Department of Biochemistry, Purdue University, West Lafayette, IN, United States; Purdue Center for Plant Biology, Purdue University, West Lafayette, IN, United States.
Department of Biochemistry, Purdue University, West Lafayette, IN, United States; Purdue Center for Plant Biology, Purdue University, West Lafayette, IN, United States.
Methods Enzymol. 2022;676:279-303. doi: 10.1016/bs.mie.2022.07.039. Epub 2022 Sep 22.
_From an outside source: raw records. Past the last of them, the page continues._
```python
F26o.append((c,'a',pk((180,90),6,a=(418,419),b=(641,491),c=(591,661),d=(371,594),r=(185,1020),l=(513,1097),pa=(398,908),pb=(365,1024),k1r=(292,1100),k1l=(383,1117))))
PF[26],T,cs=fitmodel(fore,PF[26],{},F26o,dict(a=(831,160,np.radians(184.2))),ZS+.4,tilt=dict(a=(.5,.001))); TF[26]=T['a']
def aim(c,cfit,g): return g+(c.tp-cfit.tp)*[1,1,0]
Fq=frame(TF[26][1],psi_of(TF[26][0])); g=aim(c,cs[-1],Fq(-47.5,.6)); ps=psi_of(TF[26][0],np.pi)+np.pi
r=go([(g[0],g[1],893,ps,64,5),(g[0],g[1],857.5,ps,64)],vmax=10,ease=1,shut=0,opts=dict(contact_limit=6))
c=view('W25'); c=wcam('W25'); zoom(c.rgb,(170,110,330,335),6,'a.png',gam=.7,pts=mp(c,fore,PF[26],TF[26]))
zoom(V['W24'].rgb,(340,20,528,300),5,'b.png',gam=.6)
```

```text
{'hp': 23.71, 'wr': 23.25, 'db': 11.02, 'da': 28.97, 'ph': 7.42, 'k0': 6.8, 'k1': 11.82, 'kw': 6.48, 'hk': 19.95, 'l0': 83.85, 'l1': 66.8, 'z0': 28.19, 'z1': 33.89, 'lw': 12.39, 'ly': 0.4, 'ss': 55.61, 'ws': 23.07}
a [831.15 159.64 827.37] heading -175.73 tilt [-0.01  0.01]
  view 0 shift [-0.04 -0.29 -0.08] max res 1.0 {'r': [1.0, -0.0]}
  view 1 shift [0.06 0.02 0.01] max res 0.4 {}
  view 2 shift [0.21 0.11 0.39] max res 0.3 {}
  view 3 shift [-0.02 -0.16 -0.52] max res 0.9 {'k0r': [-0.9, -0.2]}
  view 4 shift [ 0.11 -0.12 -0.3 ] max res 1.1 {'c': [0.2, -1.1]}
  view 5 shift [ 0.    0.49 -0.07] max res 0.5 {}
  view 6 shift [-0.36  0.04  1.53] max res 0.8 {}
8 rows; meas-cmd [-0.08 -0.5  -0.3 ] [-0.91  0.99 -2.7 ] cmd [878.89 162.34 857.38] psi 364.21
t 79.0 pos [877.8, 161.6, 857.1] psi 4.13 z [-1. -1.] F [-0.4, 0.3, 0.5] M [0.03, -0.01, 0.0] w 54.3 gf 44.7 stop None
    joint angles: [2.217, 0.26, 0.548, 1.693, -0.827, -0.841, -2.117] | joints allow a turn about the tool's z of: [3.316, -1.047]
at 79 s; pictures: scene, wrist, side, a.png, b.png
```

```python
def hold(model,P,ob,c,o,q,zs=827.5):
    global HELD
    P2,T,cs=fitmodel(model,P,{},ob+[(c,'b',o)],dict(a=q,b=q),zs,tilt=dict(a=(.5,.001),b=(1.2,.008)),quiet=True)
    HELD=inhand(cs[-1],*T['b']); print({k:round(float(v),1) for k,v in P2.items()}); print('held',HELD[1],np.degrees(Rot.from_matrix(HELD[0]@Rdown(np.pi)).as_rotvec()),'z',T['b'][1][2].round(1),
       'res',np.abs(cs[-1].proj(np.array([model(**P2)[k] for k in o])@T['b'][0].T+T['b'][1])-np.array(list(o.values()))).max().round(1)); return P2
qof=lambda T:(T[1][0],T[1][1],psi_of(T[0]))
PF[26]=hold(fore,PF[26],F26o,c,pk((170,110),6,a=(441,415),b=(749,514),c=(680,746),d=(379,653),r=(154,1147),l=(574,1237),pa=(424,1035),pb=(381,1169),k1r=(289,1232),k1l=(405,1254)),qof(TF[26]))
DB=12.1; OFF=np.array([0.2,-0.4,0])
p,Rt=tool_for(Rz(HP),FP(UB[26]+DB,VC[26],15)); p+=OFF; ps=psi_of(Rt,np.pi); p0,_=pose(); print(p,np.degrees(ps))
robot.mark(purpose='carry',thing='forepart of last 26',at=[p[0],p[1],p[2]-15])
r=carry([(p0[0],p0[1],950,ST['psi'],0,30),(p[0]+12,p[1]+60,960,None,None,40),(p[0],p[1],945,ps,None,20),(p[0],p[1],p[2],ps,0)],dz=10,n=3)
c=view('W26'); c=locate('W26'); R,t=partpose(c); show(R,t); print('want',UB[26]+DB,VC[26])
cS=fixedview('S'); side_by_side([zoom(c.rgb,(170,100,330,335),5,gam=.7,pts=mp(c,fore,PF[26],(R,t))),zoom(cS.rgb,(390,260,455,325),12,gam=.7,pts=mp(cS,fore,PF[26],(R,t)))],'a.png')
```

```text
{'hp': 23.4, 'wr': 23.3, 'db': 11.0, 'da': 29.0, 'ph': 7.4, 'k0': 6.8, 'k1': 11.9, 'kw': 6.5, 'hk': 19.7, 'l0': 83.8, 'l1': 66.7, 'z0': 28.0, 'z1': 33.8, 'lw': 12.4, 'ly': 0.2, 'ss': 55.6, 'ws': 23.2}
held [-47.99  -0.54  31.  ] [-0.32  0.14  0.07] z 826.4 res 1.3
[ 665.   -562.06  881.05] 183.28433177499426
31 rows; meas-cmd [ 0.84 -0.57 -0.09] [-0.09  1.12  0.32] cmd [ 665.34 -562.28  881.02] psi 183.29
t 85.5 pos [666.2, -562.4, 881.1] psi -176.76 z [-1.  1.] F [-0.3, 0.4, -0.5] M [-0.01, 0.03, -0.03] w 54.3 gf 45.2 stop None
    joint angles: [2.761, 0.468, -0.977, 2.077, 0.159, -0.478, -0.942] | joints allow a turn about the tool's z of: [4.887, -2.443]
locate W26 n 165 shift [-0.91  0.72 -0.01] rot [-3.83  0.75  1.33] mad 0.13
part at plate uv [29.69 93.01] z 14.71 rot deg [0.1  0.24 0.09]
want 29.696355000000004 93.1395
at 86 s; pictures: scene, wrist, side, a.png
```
Untargeted liquid chromatography/mass spectrometry (LC-MS) can contribute a comprehensive and unbiased picture of the metabolic space of plants. These data can be used to quantify natural metabolite variation for genome wide association studies, to compare global metabolic responses from environmental or genetic perturbations, and to identify previously undescribed metabolites in Nature. A major limitation with untargeted metabolomics is the classification and identification of the thousands of metabolite features that can be detected in a single analytical run. Isotopic labeling improves the informational value of these datasets by categorizing metabolites as being derived from specific upstream precursors and/or to known metabolic pathways. When a C-labeled precursor is fed to either a plant or tissue, the downstream metabolites produced from it have a higher m/z value than the molecules in the pre-existing pool, generating an m/z peak pair that can be specifically identified within the MS data. This paper outlines methods and principles to consider when supplementing untargeted MS data with isotopic labeling, including how to choose the appropriate isotopic label, grow and feed plant tissues to maximize label uptake and incorporation into derivatives, optimize LC-MS methods, and interpret the resulting labeling data. Although the focus here is on annotation of amino acid-derived metabolites using LC-MS, we anticipate that the methods are generally adaptable to other precursors, plant species, and chromatographic approaches.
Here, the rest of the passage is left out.